Selain soal informasi yang terbatas, Ully juga menekankan ketimpangan sosial yang membuat perbedaan antara pasien TB perempuan dan laki-laki.
“Perempuan punya tantangan lebih besar. Ada kasus yang dia semangat minum obat, dia mau sembuh meski kondisinya tidak berdaya, sudah di kursi roda gitu. Tapi, karena suaminya bilang tidak, dia berhenti minum obat. Karena kan minum obat itu efek sampingnya juga berat. Karena minum obat ia tidak bisa menjaga anak, masak, melayani suami, dan segala macam. Belum lagi yang mendapat stigma dari keluarga suami, disebut tidak bisa mengurus anak dengan baik, dan lain-lain,” ungkapnya.
Nurul Nur Azizah, ketua Divisi Gender, Anak, dan Kelompok Marjinal AJI Jakarta menambahkan, belenggu-belenggu gender membuat perempuan berpotensi tidak meneruskan pengobatan sampai betul-betul sembuh.
“Perempuan terkondisikan secara lingkungan dan sosial sehingga posisinya membuatnya lebih riskan.
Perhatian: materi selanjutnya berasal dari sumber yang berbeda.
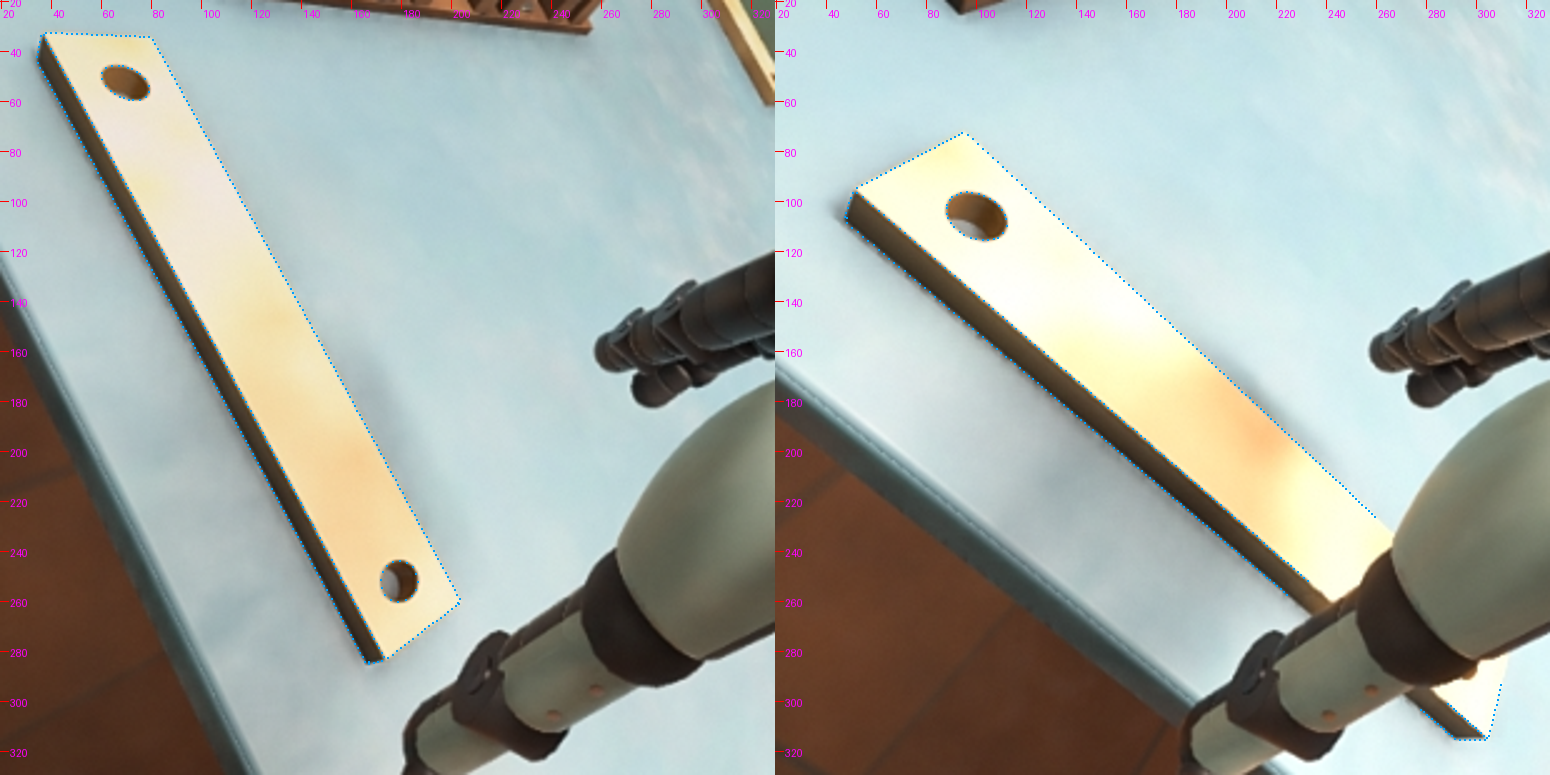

Sayangnya, media belum banyak mengeksplorasi bagaimana perempuan dengan kerentanan tersendiri harus berjuang dengan pengobatan TB. Masih banyak yang bisa digali,” imbuhnya.
Siti Nadia Tarmizi, Direktur Pencegahan dan Pengendalian Penyakit Menular Langsung Kementerian Kesehatan mengamini pernyataan Nurul.
“Sebenarnya penderita TB itu mengalami beberapa hal. Misalnya, buruh yg TB, itu masih ada perusahaan yang mem-PHK buruh tersebut. Belum lagi, penderita TB itu butuh waktu cuti selama 2 minggu untuk dia mengakses pengobatan secara baik. Tapi, perusahaan tidak mau memberi itu. Padahal, setelah 2 minggu kan dia bisa bekerja kembali. Isu seperti ini juga menarik diangkat,” ucapnya.
Jurnalis yang meliput isu tuberkulosis dengan perspektif HAM dan kesetaraan gender akan memberi afirmasi terkait pemenuhan hak kesehatan para pengidap tuberkulosis khususnya bagi perempuan, anak-anak, dan kelompok rentan. Perspektif HAM dan kesetaraan gender yang utuh akan memandu cara berpikir jurnalis dalam menghasilkan berita yang tidak stigmatisasi dan mendiskriminasi pengidap tuberkulosis.
Untuk itulah, AJI Jakarta bersama POP TB mendorong para jurnalis berkarya dengan membuka kesempatan fellowship bertema “ TB dalam Perspektif HAM dan Kesetaraan Gender”. Fellowship berupa beasiswa peliputan yang diberikan pada 10 orang jurnalis terpilih yang telah mengirimkan proposal karyanya. Kriteria yang dipakai oleh tim penilai adalah (1) tema, (2) ketajaman angle, (3) kedalaman usulan liputan, (4) dampak bagi publik, (5) keterwakilan daerah, (6) keseimbangan gender, dan (7) kemampuan jurnalistik peserta.